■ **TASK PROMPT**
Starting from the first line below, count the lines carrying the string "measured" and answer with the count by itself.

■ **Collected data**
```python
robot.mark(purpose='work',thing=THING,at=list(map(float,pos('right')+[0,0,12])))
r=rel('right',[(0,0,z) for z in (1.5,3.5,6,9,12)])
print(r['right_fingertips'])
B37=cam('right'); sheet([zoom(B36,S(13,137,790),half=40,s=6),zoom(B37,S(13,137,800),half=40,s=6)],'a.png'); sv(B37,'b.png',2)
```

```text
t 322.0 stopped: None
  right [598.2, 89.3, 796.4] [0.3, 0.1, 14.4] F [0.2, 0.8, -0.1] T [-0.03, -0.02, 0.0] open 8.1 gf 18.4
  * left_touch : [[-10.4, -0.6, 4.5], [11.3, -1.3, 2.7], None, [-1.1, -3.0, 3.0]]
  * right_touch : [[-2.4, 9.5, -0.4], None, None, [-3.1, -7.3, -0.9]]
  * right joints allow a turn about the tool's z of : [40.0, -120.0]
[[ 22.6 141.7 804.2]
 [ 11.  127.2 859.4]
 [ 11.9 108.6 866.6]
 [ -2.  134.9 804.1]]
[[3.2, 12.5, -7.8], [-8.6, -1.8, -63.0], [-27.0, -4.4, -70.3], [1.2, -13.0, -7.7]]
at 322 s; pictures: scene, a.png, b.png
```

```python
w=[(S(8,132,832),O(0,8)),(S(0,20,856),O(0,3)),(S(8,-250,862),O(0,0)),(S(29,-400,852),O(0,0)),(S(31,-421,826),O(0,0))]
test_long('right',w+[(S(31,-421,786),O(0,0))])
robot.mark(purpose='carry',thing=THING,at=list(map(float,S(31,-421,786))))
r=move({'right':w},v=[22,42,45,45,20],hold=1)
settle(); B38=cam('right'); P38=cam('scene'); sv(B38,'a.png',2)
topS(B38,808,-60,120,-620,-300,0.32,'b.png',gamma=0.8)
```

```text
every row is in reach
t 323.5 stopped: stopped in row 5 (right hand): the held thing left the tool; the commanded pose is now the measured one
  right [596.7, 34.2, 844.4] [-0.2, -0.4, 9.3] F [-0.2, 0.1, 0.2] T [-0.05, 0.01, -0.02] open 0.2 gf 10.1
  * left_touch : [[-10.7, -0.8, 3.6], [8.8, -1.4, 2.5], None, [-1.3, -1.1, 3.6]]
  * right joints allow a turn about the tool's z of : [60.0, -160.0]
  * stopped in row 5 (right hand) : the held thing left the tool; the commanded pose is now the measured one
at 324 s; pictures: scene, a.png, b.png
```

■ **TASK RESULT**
2